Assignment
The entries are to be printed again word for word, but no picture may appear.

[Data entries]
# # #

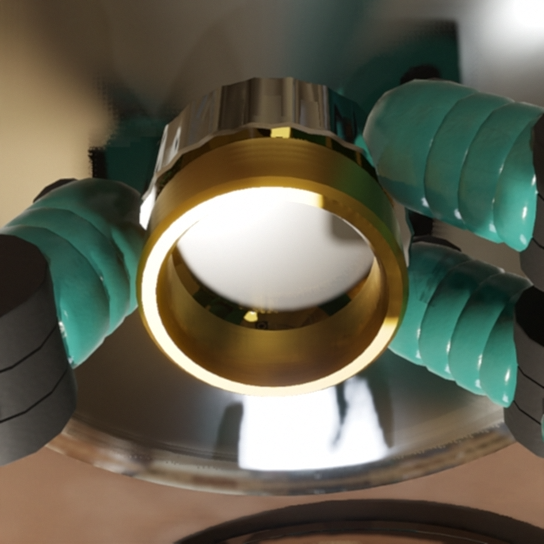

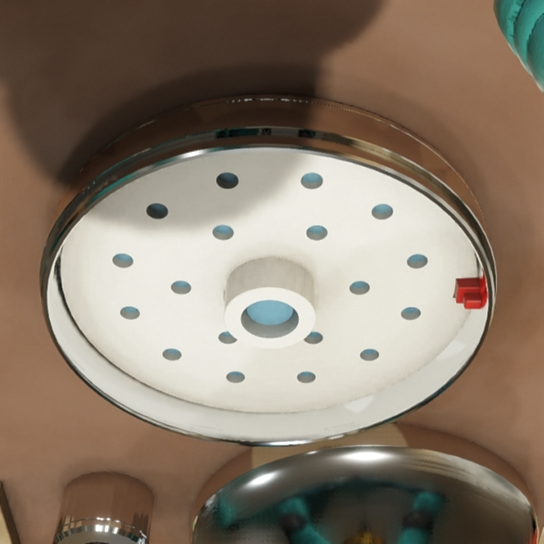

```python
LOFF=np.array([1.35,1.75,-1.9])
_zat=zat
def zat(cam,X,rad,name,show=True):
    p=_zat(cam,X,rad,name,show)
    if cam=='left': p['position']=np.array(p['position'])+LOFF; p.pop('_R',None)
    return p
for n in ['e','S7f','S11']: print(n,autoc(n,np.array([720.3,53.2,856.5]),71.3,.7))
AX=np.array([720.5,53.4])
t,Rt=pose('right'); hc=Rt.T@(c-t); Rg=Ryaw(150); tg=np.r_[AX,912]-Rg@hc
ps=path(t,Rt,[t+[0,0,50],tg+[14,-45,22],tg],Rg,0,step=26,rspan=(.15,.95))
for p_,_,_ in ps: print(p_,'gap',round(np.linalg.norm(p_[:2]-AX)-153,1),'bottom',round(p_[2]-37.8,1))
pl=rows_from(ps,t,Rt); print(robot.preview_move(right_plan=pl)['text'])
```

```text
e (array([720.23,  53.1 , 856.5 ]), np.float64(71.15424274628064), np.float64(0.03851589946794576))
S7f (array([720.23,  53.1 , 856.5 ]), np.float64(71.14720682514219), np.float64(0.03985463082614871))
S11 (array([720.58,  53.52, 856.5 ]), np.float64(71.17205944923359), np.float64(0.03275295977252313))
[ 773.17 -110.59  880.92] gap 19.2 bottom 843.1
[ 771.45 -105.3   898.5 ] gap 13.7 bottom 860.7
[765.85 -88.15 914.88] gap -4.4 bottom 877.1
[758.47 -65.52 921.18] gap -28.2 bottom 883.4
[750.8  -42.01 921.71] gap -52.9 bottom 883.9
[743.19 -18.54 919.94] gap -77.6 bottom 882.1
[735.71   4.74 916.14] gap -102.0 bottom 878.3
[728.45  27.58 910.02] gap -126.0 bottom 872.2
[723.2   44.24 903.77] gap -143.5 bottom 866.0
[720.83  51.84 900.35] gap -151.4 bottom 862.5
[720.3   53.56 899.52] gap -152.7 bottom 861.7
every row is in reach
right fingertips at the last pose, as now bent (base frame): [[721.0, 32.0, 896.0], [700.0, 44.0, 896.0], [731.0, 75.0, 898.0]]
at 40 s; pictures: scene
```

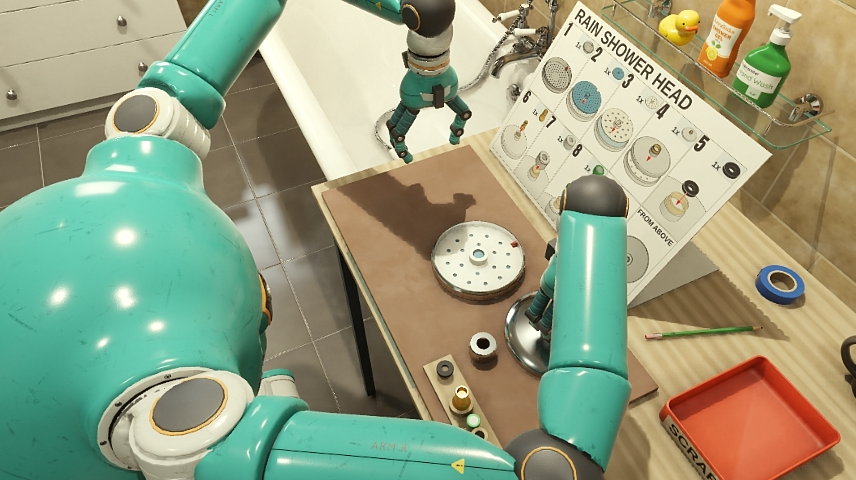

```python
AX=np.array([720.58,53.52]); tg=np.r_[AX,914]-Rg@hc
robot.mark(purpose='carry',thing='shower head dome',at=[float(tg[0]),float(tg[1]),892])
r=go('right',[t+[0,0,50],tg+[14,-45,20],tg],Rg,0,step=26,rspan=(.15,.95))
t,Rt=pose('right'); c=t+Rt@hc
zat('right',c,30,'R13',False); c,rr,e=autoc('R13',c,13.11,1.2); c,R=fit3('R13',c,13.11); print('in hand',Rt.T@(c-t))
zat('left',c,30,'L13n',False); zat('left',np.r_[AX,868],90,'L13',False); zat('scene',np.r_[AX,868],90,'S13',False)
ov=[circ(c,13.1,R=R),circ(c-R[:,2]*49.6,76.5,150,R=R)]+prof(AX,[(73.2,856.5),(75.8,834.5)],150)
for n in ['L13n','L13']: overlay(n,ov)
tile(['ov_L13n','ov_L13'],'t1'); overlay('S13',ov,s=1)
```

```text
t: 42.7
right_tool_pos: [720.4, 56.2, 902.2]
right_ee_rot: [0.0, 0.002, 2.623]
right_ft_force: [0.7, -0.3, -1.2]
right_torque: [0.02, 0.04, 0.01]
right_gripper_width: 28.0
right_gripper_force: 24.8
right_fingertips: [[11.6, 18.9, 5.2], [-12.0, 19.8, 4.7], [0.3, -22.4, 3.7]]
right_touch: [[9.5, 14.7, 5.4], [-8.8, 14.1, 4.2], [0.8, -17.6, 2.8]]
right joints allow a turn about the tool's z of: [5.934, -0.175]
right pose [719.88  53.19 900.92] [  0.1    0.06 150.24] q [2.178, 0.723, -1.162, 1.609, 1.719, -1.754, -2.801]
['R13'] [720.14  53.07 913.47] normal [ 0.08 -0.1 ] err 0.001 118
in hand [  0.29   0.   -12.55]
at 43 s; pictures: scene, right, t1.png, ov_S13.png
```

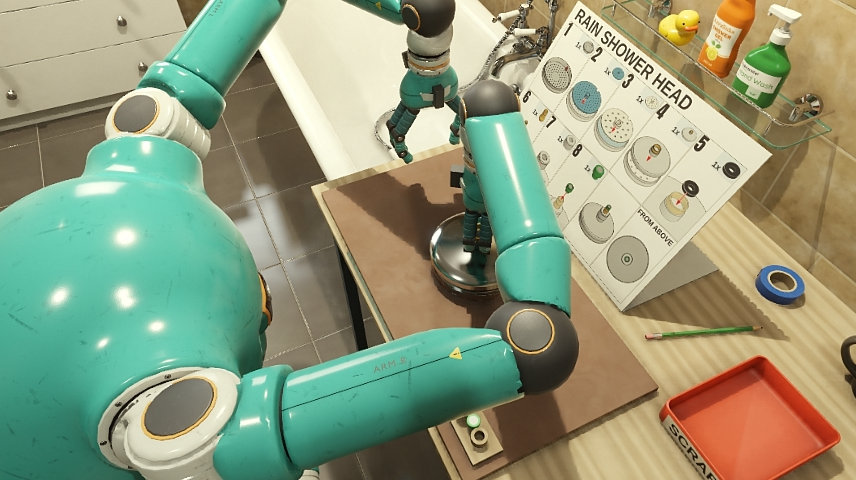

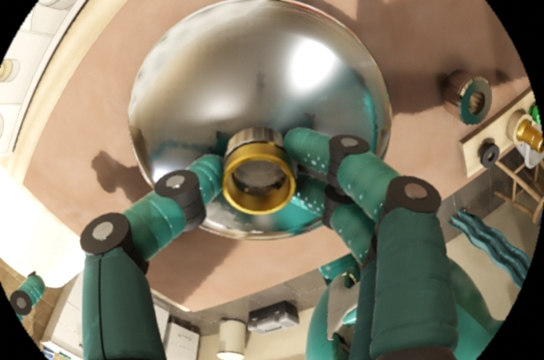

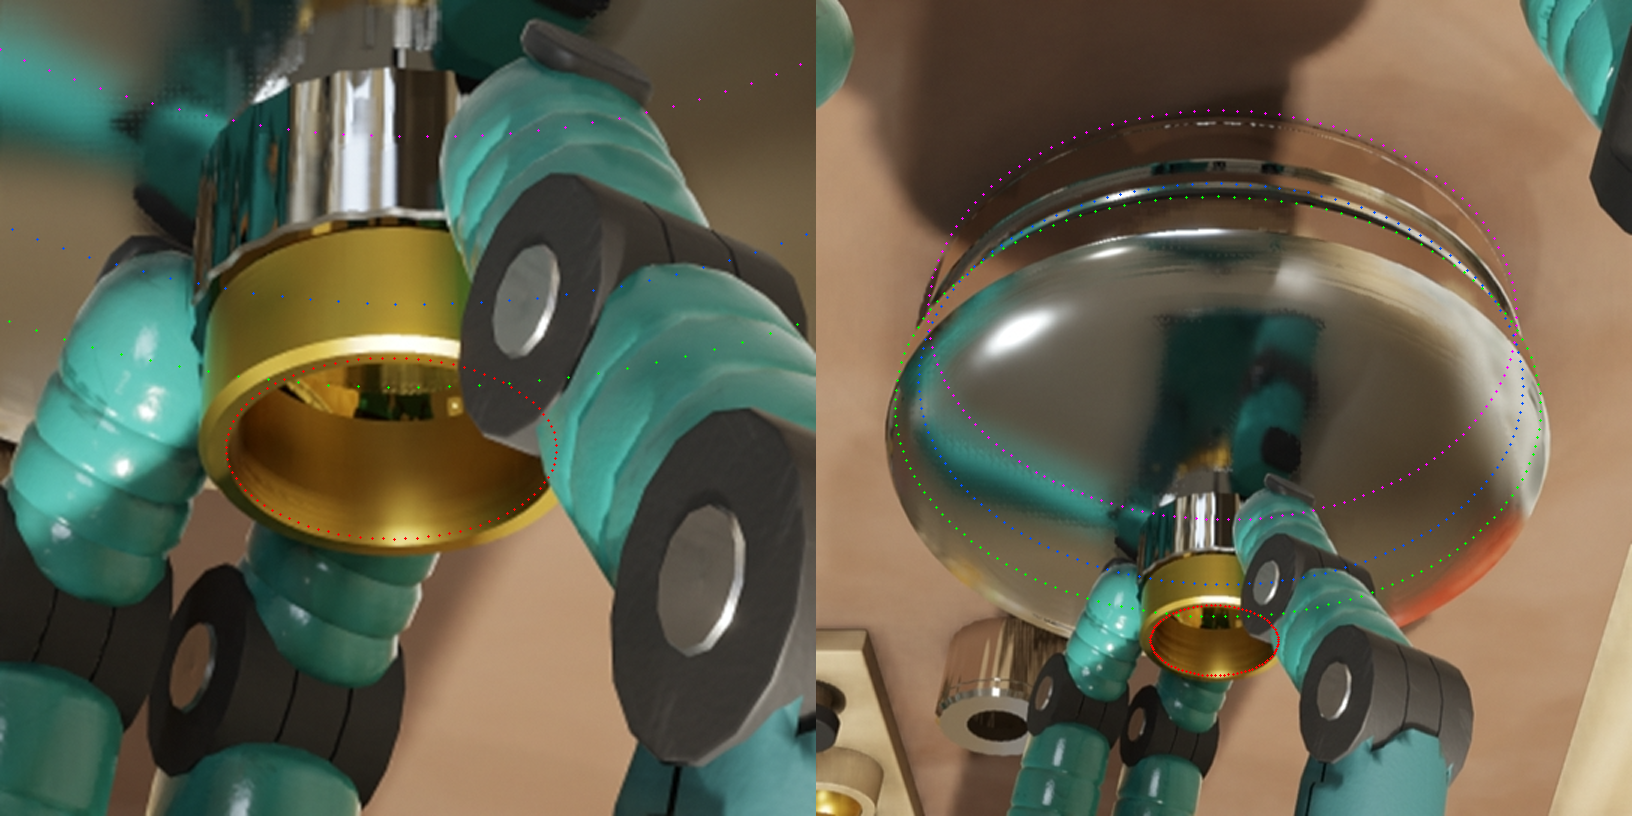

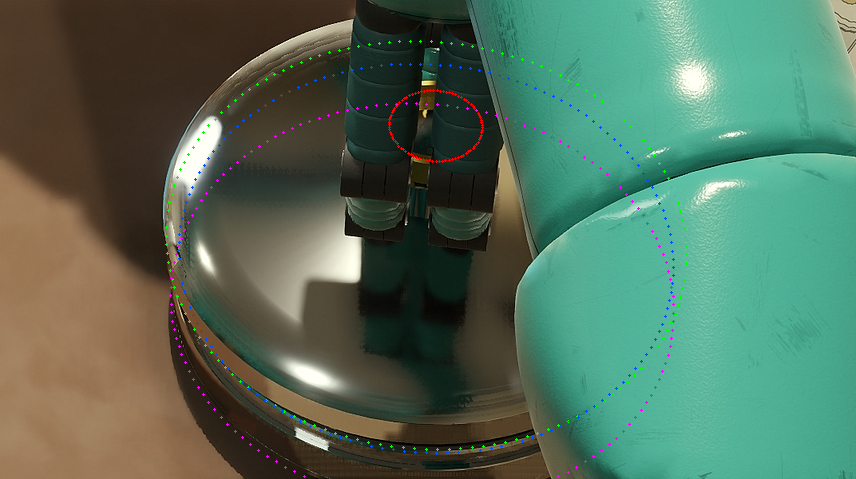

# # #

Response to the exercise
```python
LOFF=np.array([1.35,1.75,-1.9])
_zat=zat
def zat(cam,X,rad,name,show=True):
    p=_zat(cam,X,rad,name,show)
    if cam=='left': p['position']=np.array(p['position'])+LOFF; p.pop('_R',None)
    return p
for n in ['e','S7f','S11']: print(n,autoc(n,np.array([720.3,53.2,856.5]),71.3,.7))
AX=np.array([720.5,53.4])
t,Rt=pose('right'); hc=Rt.T@(c-t); Rg=Ryaw(150); tg=np.r_[AX,912]-Rg@hc
ps=path(t,Rt,[t+[0,0,50],tg+[14,-45,22],tg],Rg,0,step=26,rspan=(.15,.95))
for p_,_,_ in ps: print(p_,'gap',round(np.linalg.norm(p_[:2]-AX)-153,1),'bottom',round(p_[2]-37.8,1))
pl=rows_from(ps,t,Rt); print(robot.preview_move(right_plan=pl)['text'])
```

```text
e (array([720.23,  53.1 , 856.5 ]), np.float64(71.15424274628064), np.float64(0.03851589946794576))
S7f (array([720.23,  53.1 , 856.5 ]), np.float64(71.14720682514219), np.float64(0.03985463082614871))
S11 (array([720.58,  53.52, 856.5 ]), np.float64(71.17205944923359), np.float64(0.03275295977252313))
[ 773.17 -110.59  880.92] gap 19.2 bottom 843.1
[ 771.45 -105.3   898.5 ] gap 13.7 bottom 860.7
[765.85 -88.15 914.88] gap -4.4 bottom 877.1
[758.47 -65.52 921.18] gap -28.2 bottom 883.4
[750.8  -42.01 921.71] gap -52.9 bottom 883.9
[743.19 -18.54 919.94] gap -77.6 bottom 882.1
[735.71   4.74 916.14] gap -102.0 bottom 878.3
[728.45  27.58 910.02] gap -126.0 bottom 872.2
[723.2   44.24 903.77] gap -143.5 bottom 866.0
[720.83  51.84 900.35] gap -151.4 bottom 862.5
[720.3   53.56 899.52] gap -152.7 bottom 861.7
every row is in reach
right fingertips at the last pose, as now bent (base frame): [[721.0, 32.0, 896.0], [700.0, 44.0, 896.0], [731.0, 75.0, 898.0]]
at 40 s; pictures: scene
```


```python
AX=np.array([720.58,53.52]); tg=np.r_[AX,914]-Rg@hc
robot.mark(purpose='carry',thing='shower head dome',at=[float(tg[0]),float(tg[1]),892])
r=go('right',[t+[0,0,50],tg+[14,-45,20],tg],Rg,0,step=26,rspan=(.15,.95))
t,Rt=pose('right'); c=t+Rt@hc
zat('right',c,30,'R13',False); c,rr,e=autoc('R13',c,13.11,1.2); c,R=fit3('R13',c,13.11); print('in hand',Rt.T@(c-t))
zat('left',c,30,'L13n',False); zat('left',np.r_[AX,868],90,'L13',False); zat('scene',np.r_[AX,868],90,'S13',False)
ov=[circ(c,13.1,R=R),circ(c-R[:,2]*49.6,76.5,150,R=R)]+prof(AX,[(73.2,856.5),(75.8,834.5)],150)
for n in ['L13n','L13']: overlay(n,ov)
tile(['ov_L13n','ov_L13'],'t1'); overlay('S13',ov,s=1)
```

```text
t: 42.7
right_tool_pos: [720.4, 56.2, 902.2]
right_ee_rot: [0.0, 0.002, 2.623]
right_ft_force: [0.7, -0.3, -1.2]
right_torque: [0.02, 0.04, 0.01]
right_gripper_width: 28.0
right_gripper_force: 24.8
right_fingertips: [[11.6, 18.9, 5.2], [-12.0, 19.8, 4.7], [0.3, -22.4, 3.7]]
right_touch: [[9.5, 14.7, 5.4], [-8.8, 14.1, 4.2], [0.8, -17.6, 2.8]]
right joints allow a turn about the tool's z of: [5.934, -0.175]
right pose [719.88  53.19 900.92] [  0.1    0.06 150.24] q [2.178, 0.723, -1.162, 1.609, 1.719, -1.754, -2.801]
['R13'] [720.14  53.07 913.47] normal [ 0.08 -0.1 ] err 0.001 118
in hand [  0.29   0.   -12.55]
at 43 s; pictures: scene, right, t1.png, ov_S13.png
```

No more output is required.